The supremums and infimums are taken on set $S$.

I managed to show that for all $x, y \in S$, we have $|f(x)| - |f(y)| \leq \sup(f) - \inf(f)$. But I didn't see a clear way to proceed.

Answer 1

If $\inf f\ge0$ then $|f|=f$ and the claim is clear. Similarly, if $\sup f\le 0$ then $|f|=-f$ and the claim is also clear (using $\sup(-f)=-\inf f$ etc.) So assume $\inf f<0<\sup f$. Clearly $\inf(|f|)\ge 0$. If $\sup(|f|)>\sup f$, then $\sup(|f|)=-\inf f$ and we have $-\inf(|f|)\le 0< \sup f$, whence the claim.
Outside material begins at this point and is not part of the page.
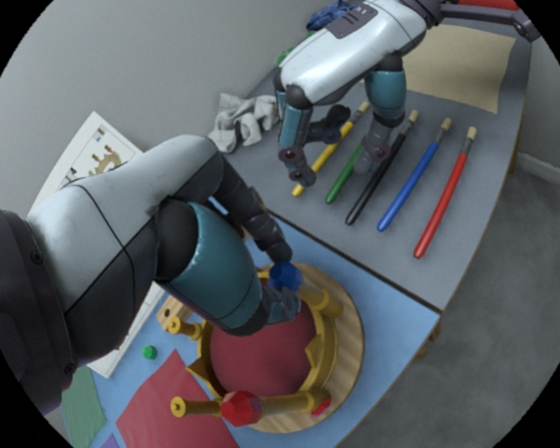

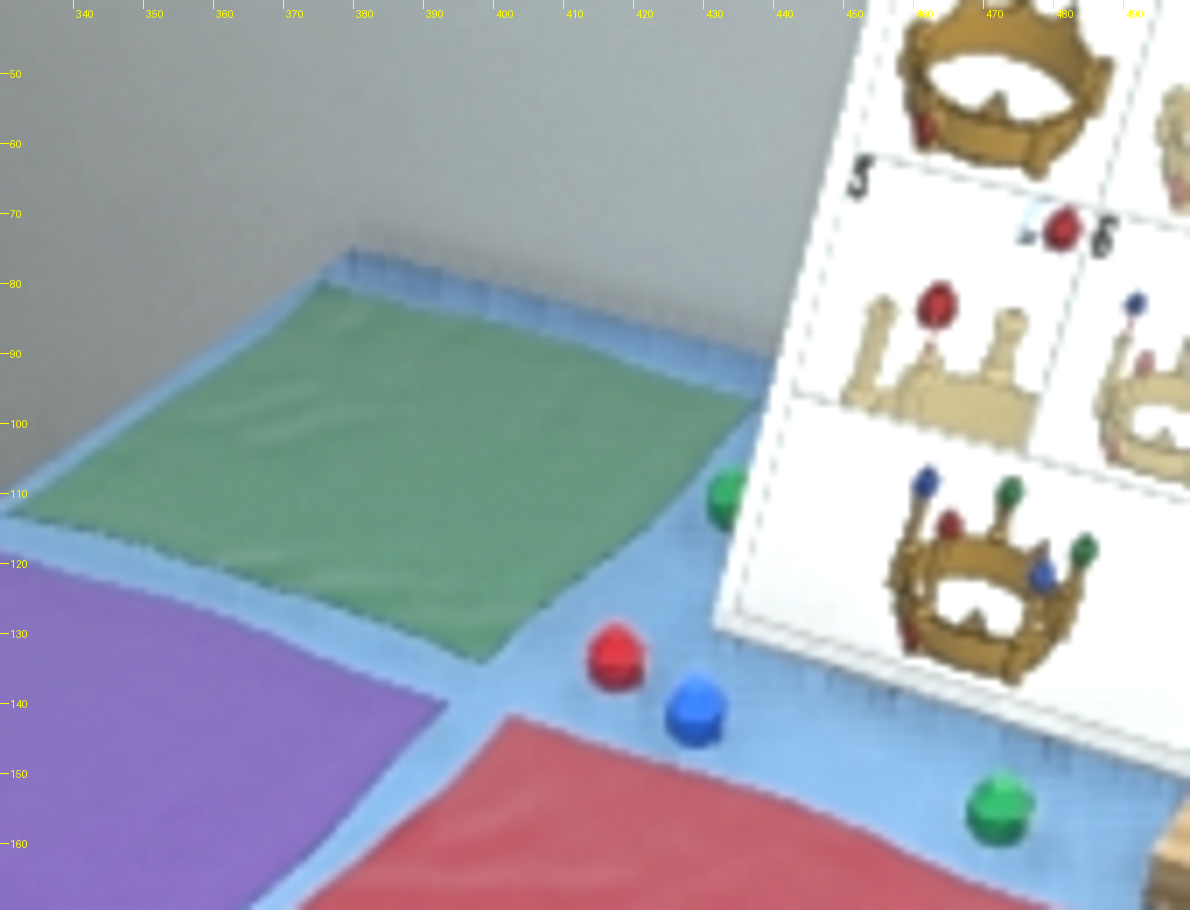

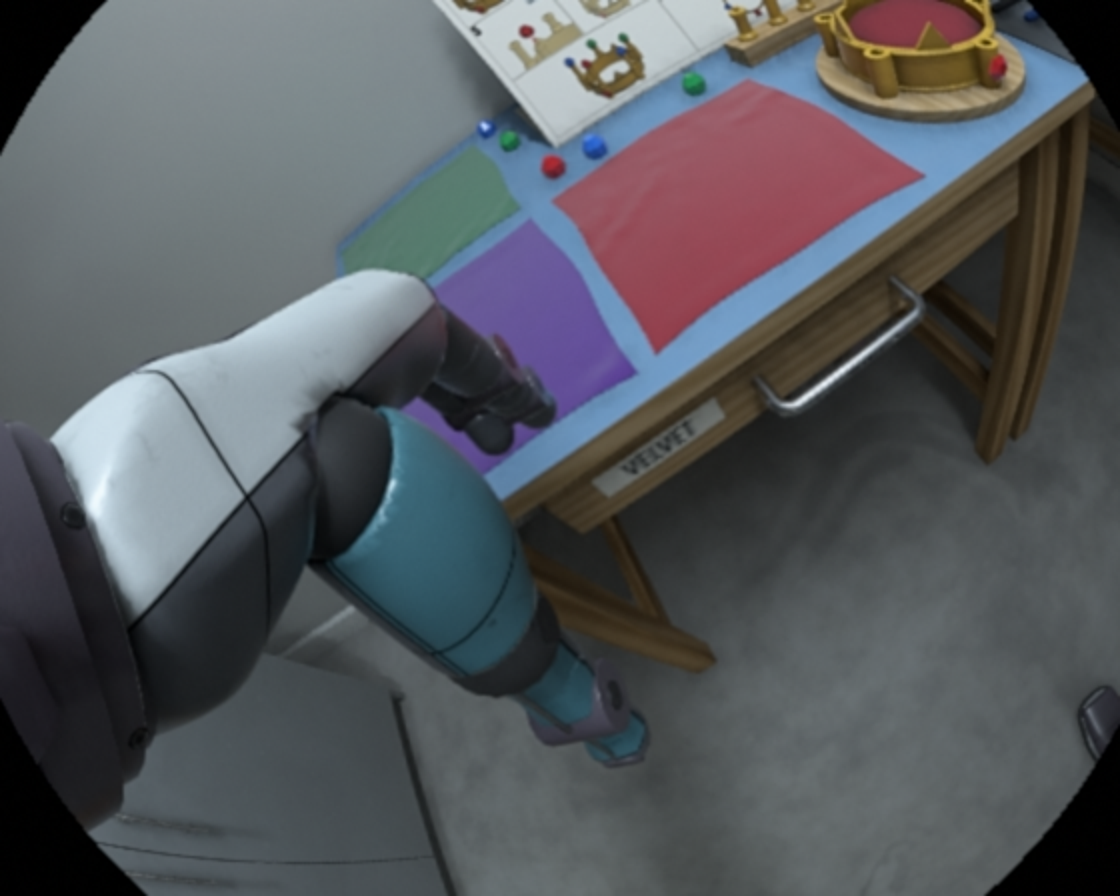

If $\sup(|f|)\le\sup f$, then $\sup(|f|)-\inf (|f|)\le \sup(|f|)\le\sup f\le \sup f-\inf f$.

Answer 2

Let's have a set $T$ and a function $g:T\to\mathbb{R}$. Suppose we can prove that $$g(x)\leq a$$ holds for all $x\in T$. Let be $M = \sup g$. Is $M\leq a $ also?

There exists a sequence $\{x_n\}_n\subset T$ with the limit $M$ and $x_n\leq M$ for all $n\in \mathbb{N}$ (by definition of supremum). If $M>a$, then $\varepsilon =M-a>0 $. By definition of limit, at least one $x_{n_0}$ falls into interval $(M-\varepsilon/2,M+\varepsilon/2)$. Since $a <M-\varepsilon/2 < x_{n_0} $, we come to a contradiction. Therefore $M\leq a$. Analogically: if $g(x)\geq a'$, then $\inf g \geq a'$.

Now, you just apply these two facts to your LHS.